Evans also contributes program support to the New York State Association for Reduction, Reuse and Recycling, and is a board member of Greening USA, a nonprofit organization based in Syracuse that advocates for sustainable communities. The award's name is a nod to the nickname of ESF's athletic teams, the Mighty Oaks, and a tree that is a campus landmark, the Robin Hood Oak.

Student marshals for commencement are Taylor A. Brown and Erika P. Sykes.

Brown is a senior, majoring in environmental resources engineering. She is scheduled to graduate in May 2017. During her time at ESF, Brown has led several campus organizations, including Engineers Without Borders, the New York Water Environment Association and Centennial Hall EcoReps. She also served as an orientation leader and SCIENCE CORPS team member. This past summer, Brown was a Rosen Undergraduate Fellow and lived in Bolivia educating city schools about proper water treatment and sanitation practices.

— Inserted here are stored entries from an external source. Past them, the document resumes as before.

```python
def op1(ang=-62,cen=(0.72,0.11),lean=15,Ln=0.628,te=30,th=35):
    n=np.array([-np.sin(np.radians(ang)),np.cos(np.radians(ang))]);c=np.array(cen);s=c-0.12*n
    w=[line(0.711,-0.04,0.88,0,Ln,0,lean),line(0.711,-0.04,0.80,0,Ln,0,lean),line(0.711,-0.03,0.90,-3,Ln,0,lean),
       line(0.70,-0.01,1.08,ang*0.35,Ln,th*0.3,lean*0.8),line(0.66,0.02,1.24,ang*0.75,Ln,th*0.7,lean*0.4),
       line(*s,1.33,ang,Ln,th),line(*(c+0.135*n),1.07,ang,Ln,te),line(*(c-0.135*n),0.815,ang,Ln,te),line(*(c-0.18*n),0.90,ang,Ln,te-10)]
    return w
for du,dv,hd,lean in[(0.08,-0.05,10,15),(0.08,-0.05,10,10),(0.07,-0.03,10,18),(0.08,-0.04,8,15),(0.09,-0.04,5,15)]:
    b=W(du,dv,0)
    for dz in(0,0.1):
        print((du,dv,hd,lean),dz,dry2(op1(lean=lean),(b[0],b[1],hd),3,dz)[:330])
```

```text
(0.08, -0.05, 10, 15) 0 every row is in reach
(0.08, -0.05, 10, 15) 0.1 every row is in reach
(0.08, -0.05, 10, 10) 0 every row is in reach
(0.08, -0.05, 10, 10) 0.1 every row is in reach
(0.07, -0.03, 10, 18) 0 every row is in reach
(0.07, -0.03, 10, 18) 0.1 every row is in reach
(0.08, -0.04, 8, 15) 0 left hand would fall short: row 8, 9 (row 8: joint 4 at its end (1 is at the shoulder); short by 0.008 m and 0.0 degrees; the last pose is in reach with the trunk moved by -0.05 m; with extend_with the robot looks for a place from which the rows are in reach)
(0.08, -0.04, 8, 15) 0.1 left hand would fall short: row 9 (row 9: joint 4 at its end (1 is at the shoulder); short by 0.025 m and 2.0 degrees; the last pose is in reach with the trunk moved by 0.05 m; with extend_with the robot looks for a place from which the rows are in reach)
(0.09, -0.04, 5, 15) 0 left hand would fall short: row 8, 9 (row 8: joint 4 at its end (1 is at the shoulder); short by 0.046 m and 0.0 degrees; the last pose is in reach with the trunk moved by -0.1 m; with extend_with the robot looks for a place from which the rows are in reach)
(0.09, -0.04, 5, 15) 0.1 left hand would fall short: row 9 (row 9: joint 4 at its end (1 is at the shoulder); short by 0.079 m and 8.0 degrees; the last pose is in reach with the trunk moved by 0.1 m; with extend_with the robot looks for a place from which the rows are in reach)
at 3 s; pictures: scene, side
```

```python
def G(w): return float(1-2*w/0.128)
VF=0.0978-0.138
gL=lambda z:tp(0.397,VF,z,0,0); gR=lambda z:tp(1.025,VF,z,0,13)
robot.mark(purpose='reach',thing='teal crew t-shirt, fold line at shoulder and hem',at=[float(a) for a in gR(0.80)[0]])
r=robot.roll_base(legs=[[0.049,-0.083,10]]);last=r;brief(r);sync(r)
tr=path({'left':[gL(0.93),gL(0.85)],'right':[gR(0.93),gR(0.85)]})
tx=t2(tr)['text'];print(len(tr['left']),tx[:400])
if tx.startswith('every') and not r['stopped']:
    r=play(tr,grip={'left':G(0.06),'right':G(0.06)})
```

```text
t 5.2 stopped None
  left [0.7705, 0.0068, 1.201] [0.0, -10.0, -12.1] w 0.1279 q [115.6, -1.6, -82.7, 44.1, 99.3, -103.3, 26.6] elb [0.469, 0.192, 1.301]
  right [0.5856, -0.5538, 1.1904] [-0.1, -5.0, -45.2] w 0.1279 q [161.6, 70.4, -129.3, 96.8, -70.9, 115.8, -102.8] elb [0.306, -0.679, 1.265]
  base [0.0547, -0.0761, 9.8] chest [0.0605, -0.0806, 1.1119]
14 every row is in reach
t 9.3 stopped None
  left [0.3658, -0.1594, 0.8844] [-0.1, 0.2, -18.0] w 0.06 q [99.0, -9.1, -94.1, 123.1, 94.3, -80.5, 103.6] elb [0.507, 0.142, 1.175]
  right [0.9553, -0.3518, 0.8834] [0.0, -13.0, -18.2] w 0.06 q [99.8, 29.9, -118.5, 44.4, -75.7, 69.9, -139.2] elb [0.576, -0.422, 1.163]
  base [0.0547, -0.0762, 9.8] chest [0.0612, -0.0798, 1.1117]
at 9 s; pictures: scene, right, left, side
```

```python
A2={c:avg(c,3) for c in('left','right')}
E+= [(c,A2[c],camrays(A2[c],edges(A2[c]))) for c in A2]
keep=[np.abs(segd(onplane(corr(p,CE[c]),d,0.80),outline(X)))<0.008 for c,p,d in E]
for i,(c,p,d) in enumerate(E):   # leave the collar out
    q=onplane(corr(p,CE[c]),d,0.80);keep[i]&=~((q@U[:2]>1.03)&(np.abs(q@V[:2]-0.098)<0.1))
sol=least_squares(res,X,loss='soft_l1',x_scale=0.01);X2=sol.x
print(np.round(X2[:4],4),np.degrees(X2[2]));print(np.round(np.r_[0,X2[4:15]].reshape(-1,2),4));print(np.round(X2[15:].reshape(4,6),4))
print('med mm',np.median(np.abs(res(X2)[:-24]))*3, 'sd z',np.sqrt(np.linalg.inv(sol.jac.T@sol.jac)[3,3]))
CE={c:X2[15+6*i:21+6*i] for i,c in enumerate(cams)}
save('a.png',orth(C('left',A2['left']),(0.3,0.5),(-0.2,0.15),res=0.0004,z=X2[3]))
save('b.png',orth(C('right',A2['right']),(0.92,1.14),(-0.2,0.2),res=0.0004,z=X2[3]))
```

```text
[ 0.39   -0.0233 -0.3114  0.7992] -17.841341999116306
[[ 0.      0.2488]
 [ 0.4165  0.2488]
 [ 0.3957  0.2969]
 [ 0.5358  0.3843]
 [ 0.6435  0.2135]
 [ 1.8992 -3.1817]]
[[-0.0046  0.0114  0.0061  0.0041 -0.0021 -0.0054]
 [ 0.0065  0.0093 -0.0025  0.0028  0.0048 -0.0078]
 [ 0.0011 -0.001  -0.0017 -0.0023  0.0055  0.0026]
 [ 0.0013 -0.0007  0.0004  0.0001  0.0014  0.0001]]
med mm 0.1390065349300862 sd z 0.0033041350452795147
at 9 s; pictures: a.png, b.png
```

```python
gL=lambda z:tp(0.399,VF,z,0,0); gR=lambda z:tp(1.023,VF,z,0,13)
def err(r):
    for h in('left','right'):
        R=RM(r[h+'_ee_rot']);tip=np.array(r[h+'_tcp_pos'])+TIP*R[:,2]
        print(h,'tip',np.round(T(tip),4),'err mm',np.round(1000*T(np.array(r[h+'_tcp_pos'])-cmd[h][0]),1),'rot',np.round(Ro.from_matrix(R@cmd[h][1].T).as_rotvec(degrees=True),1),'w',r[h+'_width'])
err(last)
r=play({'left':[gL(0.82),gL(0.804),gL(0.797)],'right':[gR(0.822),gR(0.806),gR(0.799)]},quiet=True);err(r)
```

Sykes is a senior majoring in paper engineering with a minor in management. She will graduate in May 2017. She has been actively involved in the Undergraduate Student Association, holding the position of Board of Trustees student representative and planning ESF's December Soiree and Spring Banquet. Sykes has been an orientation leader since her sophomore year and was head orientation leader for the 2016 Orientation.

Following commencement, a reception will be held in ESF's Gateway Conference Center from 3:30 to 4:30 p.m.